La place de la stratégie néoadjuvante dans le traitement des cancers du sein s’est considérablement développée ces dernières années. Actuellement, l’indication première de la chimiothérapie néoadjuvante est d’obtenir une régression tumorale suffisante pour permettre un geste chirurgical conservateur. Le développement de cette stratégie est soutenu par les nouvelles générations de chimiothérapie et de thérapies ciblées qui offrent des taux importants de réponse histologique complète. Le pathologiste est au cœur de cette démarche pluridisciplinaire. Dans un premier temps, il fournit sur la biopsie préthérapeutique les caractéristiques biopathologiques essentielles à la fois pour poser l’indication et choisir le type de traitement néoadjuvant. Sur un matériel souvent exigu, il doit établir le type histologique, le grade histopronostique, le niveau de prolifération (compte mitotique et index Ki67/MIB1), le statut des récepteurs hormonaux (récepteur des œstrogènes et récepteur de la progestérone) et de l’oncogène HER2. Dans un second temps, il évalue le type de réponse histologique et la qualité de l’exérèse chirurgicale sur la pièce opératoire après traitement, paramètres importants pour le suivi ultérieur des patients, puisqu’une réponse histologique complète après chimiothérapie néoadjuvante est un critère de bon pronostic. Plusieurs systèmes de grading existent pour déterminer la qualité de la réponse histologique, tant au niveau de la tumeur que des ganglions axillaires, les plus utilisés actuellement en France étant ceux de Chevallier et de Sataloff. Cette mise au point détaille ces différentes étapes, rappelle les critères recommandés pour une prise en charge de qualité et aborde les perspectives futures, notamment en matière de biomarqueurs prédictifs.

Summary

These past few years, neoadjuvant strategy has taken an increasing place in the management of breast cancer patients. This strategy is mainly indicated to obtain a tumour bulk regression allowing a breast conserving surgery in patients that otherwise would have undergone mastectomy. Of note, development of new chemotherapy agents and targeted therapies has critically helped in the progress of neoadjuvant strategy as it is currently associated with better pathological response rates. In this context, the pathologist is at the crossroad of this multidisciplinary process. First, he provides on the initial core needle biopsy the tumour pathological characteristics that are critical for the choice of treatment strategy, i.e. histological type, histological grade, proliferative activity (mitotic count and Ki67/MIB1 index labeling), hormone receptor status (oestrogen receptor and progesterone receptor) and HER2 status. Secondly, the pathologist evaluates the pathological response and the status of surgical margins with regards to the residual tumour on the surgical specimen after neoadjuvant treatment. These parameters are important for the management of the patient, since it has been shown that complete pathological response is associated with improved disease free survival. Several grading systems are used to assess the pathological response in breast and axillary lymph nodes. The most frequently used in France are currently the systems described by Sataloff et al. and Chevallier et al. In this review, we detail the different steps involving the pathologist in neoadjuvant setting, with special regards to the quality process and future perspectives such as emerging predictive biomarkers.

Introduction

Le cancer du sein est le cancer le plus fréquent, avec 49 800 nouveaux cas en France en 2005, soit 36 % des cancers féminins [1]. Malgré les avancées en termes de prévention et de prise en charge, il reste responsable de 11 000 décès par an et la première cause de mortalité féminine par cancer devant le cancer colorectal [2]. Tous stades confondus, la mortalité à cinq ans du cancer du sein est estimée à 27 %, ce qui le place dans le groupe des cancers de meilleur pronostic, mais doit être largement pondéré par l’indiscutable hétérogénéité clinique et biologique de cette maladie.

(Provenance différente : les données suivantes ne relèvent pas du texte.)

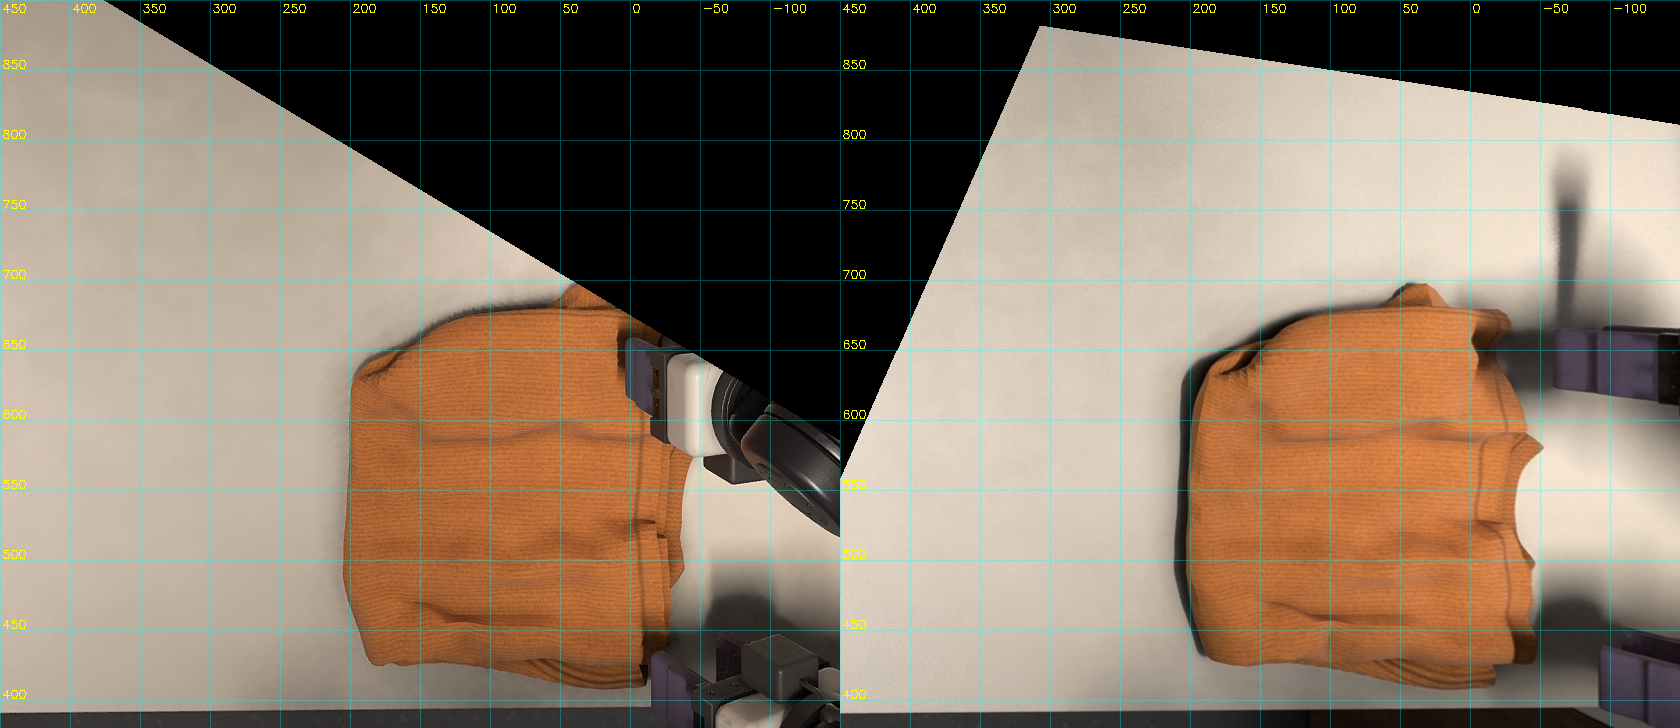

Parmi les cancers du sein, il existe en effet un certain nombre de formes plus agressives, tant sur le plan clinique (e.g. cancer du sein localement avancé, cancer du sein inflammatoire) que biopathologique (e.g. cancer du sein surexprimant l’oncogène HER2, cancer du sein triple-négatif [n’exprimant ni les récepteurs hormonaux, ni HER2], cancer du sein hautement proliférant), qui peuvent être redevables d’un traitement néoadjuvant. Le plus souvent, il s’agira d’un traitement par chimiothérapie, seule ou associée à une thérapie ciblée anti-HER2. A contrario, il est aussi admis par de nombreuses équipes qu’une hormonothérapie néoadjuvante peut être proposée (hors AMM) à des femmes ménopausées, ayant une tumeur localement avancée qui exprime les récepteurs hormonaux et de bas grade dans le but de faciliter l’acte chirurgical ultérieur.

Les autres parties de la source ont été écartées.